The mayor was originally scheduled to deliver her second budget address at a special City Council meeting on Oct. 14, according to the city clerk’s website.

Pushing that back a week gives House Speaker Nancy Pelosi and Treasury Secretary Steve Mnuchin more time to find middle ground between the $2.2 trillion stimulus plan approved by the Democratic-controlled House and Mnuchin’s latest offer of $1.6 trillion.

A press release announcing the delay quoted Lightfoot as saying Chicago has been forced to confront “not only the devastating health consequences” of the coronavirus, but the “economic destruction left in its wake, all while having to navigate the uncertainty around how long this will continue.”

“We must make the difficult decisions under the conditions we are currently in, and this means confronting a potential absence of additional federal funding,” she said.

Chicago Federation of Labor President Bob Reiter said it makes sense to hold off. The federation has an ownership stake in the Sun-Times.

“We haven’t seen anything like this in a hundred years. … The type of federal stimulus that could be on the table could be extraordinary for state and local government,” Reiter said.

“We definitely have to wait and cross our fingers that, regardless of who is president and how the legislature shakes out, our national leadership is going to understand that the only way you can help drive this economy going forward is to help support it now when it’s at its most vulnerable.”

Lightfoot has argued the “seismic disruption” of Chicago’s economy is so great her “pandemic” budget can be balanced only with replacement revenue from Washington, concessions from city unions and new revenues that just might include a dreaded property tax increase.

On Monday, Reiter said negotiations between the mayor and organized labor are under way.

“What they’ve said is that they want to be able to save a certain amount of money, but it’s sort of open-ended on how that can happen,” Reiter said.

“No, ‘either-do-this-or-that-happens’ type of situation. They have not made an ultimatum.

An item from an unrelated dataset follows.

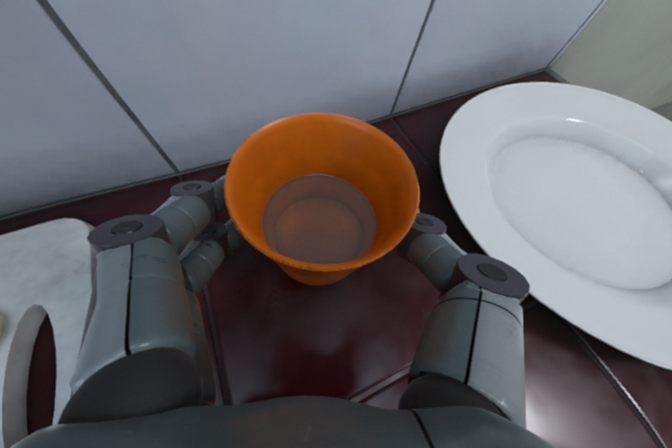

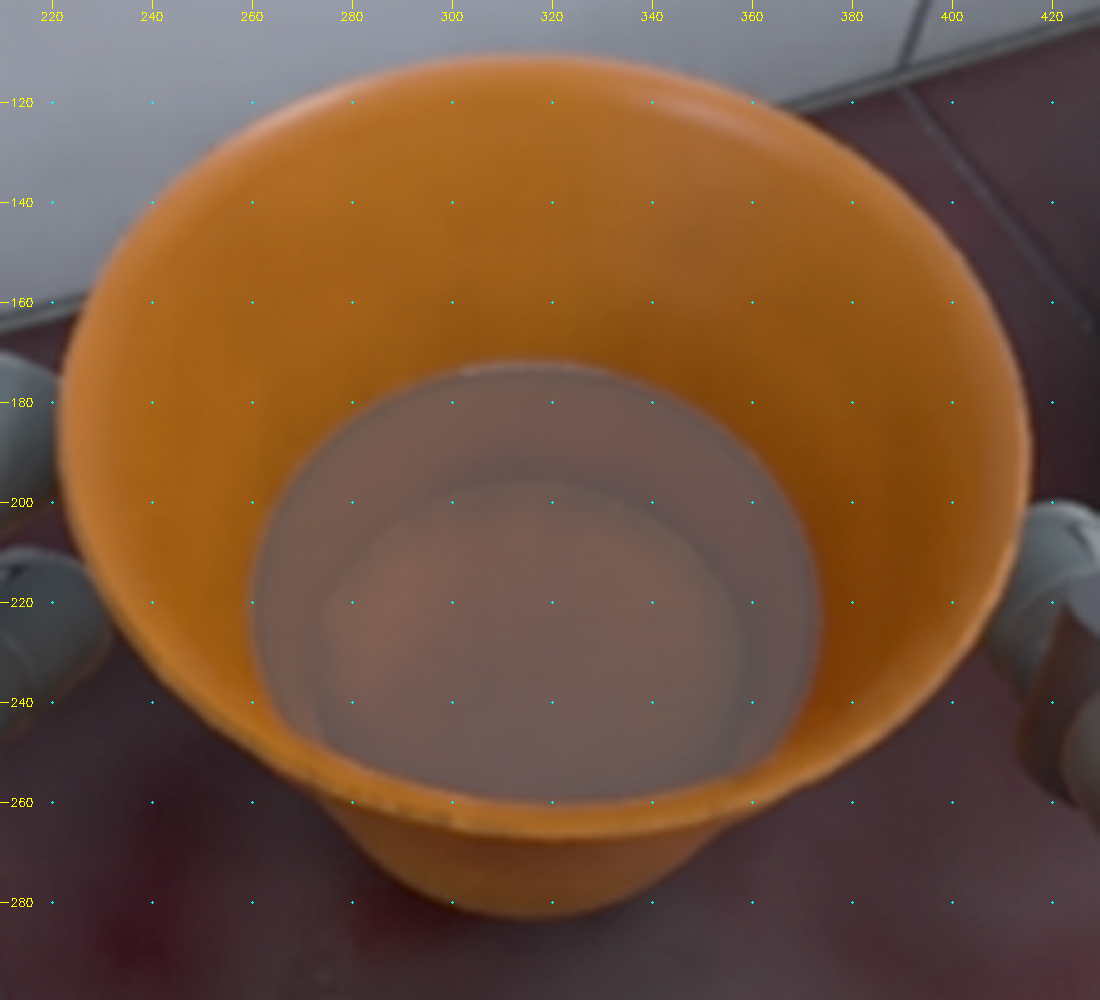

It’s not them saying, ‘This is what’s gonna happen.’ Both sides are trying to figure out where we can find cost savings.”

In 2011, the Chicago Federation of Labor served up a smorgasbord of ways to cut the city budget by $242 million — eliminating redundant layers of middle management, improving efficiency and having city employees do work currently doled out to politically-connected contractors.

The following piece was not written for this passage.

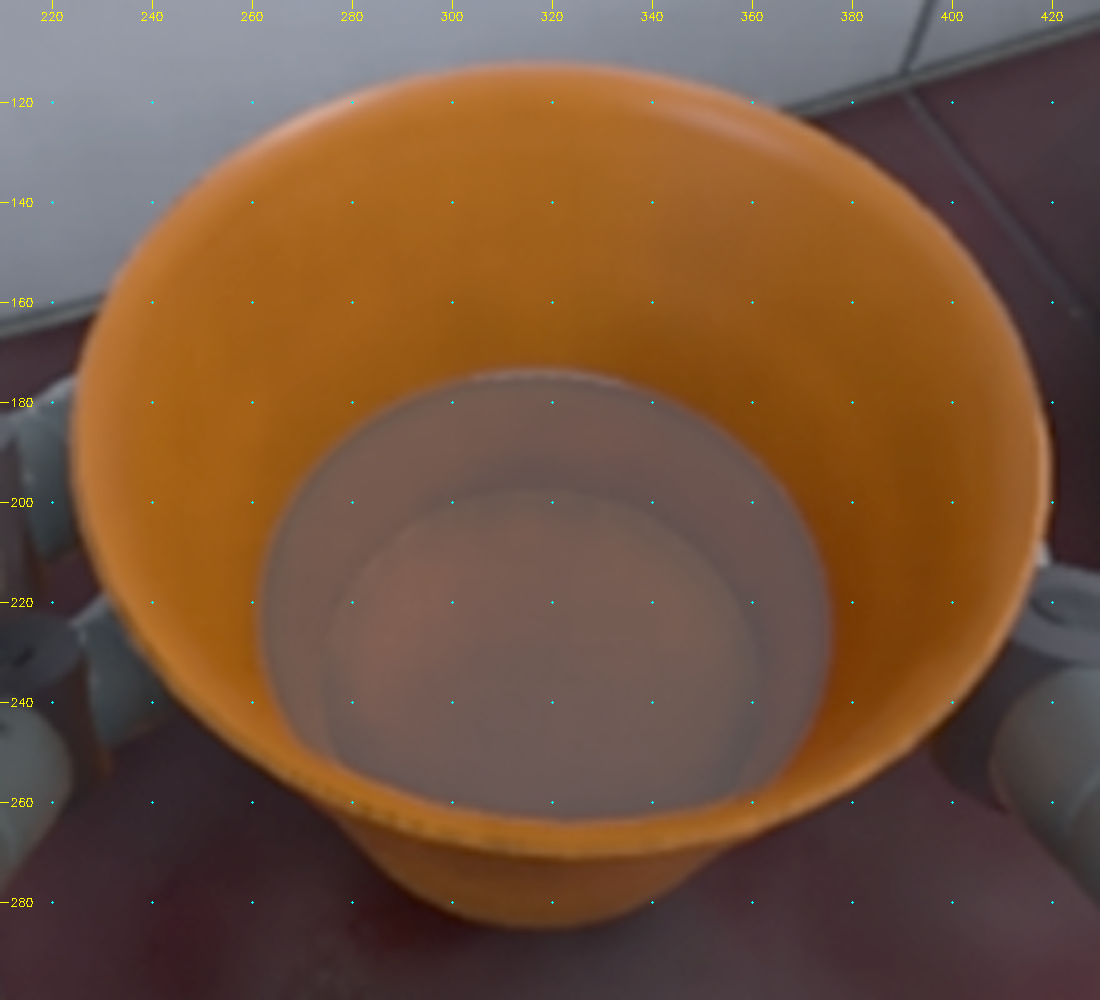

The report focused on labor’s longstanding beef that City Hall has been quick to farm out work formerly done by city employees and too slow to eliminate unnecessary layers of supervisors, many earning six-figure salaries.

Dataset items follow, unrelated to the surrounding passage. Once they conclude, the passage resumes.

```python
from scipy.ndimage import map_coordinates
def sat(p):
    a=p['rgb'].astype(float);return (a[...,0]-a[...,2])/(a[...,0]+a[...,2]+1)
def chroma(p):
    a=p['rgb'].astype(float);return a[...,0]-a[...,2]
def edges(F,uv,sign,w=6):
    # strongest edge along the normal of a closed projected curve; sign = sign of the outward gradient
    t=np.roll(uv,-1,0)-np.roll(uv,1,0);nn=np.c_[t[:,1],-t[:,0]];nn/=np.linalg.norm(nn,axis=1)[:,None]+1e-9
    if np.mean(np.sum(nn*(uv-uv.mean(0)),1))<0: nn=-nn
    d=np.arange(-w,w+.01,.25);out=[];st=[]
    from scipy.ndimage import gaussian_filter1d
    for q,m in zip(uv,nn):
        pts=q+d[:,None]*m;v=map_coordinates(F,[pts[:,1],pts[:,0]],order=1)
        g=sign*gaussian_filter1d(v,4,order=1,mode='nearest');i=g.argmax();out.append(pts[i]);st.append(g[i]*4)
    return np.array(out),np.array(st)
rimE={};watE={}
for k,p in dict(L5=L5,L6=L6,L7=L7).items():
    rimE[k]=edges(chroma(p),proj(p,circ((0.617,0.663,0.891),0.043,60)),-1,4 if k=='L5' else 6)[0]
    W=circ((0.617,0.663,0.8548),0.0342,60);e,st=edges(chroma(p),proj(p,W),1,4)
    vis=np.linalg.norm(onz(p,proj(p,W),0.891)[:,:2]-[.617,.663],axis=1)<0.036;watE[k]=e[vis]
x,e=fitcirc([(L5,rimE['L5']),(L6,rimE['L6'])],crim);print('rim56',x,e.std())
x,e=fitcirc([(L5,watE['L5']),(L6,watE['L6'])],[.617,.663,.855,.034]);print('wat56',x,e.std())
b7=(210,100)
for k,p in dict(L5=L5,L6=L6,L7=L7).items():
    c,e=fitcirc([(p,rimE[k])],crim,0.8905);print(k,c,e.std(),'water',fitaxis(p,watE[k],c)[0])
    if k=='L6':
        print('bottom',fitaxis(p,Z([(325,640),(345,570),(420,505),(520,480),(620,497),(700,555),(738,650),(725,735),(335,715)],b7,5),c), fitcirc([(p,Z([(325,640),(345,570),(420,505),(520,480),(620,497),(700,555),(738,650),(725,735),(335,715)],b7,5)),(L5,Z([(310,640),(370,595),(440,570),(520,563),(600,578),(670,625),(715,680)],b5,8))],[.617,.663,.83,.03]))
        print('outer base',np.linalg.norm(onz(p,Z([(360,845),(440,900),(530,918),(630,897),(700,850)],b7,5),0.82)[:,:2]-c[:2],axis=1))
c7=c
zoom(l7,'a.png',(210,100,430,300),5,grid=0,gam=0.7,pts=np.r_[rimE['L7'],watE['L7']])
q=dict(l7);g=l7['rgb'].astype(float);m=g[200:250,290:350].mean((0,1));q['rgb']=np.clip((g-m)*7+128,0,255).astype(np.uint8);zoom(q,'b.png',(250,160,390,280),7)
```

The ideas labor is pushing now are similar to suggestions made then, Reiter said, and include “any number of ways that could improve the way the city delivers services and maximize their ability to cut costs without impacting essential workers. ... We are working to try to get the city to do this with us collaboratively” in a way that “preserves city services and protects essential workers.”

So far, the city’s 33,000-employee workforce has escaped the pain endured by private-sector employees who have seen hours and paychecks shrink — if they’re lucky enough to still have jobs.

Chief Financial Officers Jennie Huang Bennett and Budget Director Susie Park have made it clear that cannot continue. The mayor needs concessions that may include a mix of layoffs, furlough days and pay cuts.

But, Reiter said: “I don’t think we’ve fully explored how to save money before we get to that point.”

Even though the mayor’s budget address has been delayed, Chicago aldermen are tired of being kept in the dark.

Ald. Gilbert Villegas (36th), the mayor’s City Council floor leader, said he’s pushing for aldermanic briefings on the tough choices ahead as soon as possible.

“When you tell someone, ‘Everything is on the table,’ people want to know, what does that mean?” Villegas said.

“As much communication as possible on this budget is required in order to get as much support as possible for passage. Over-communication is good. It’s important that they know … the direction the administration wants to go in and find out what can be supported.”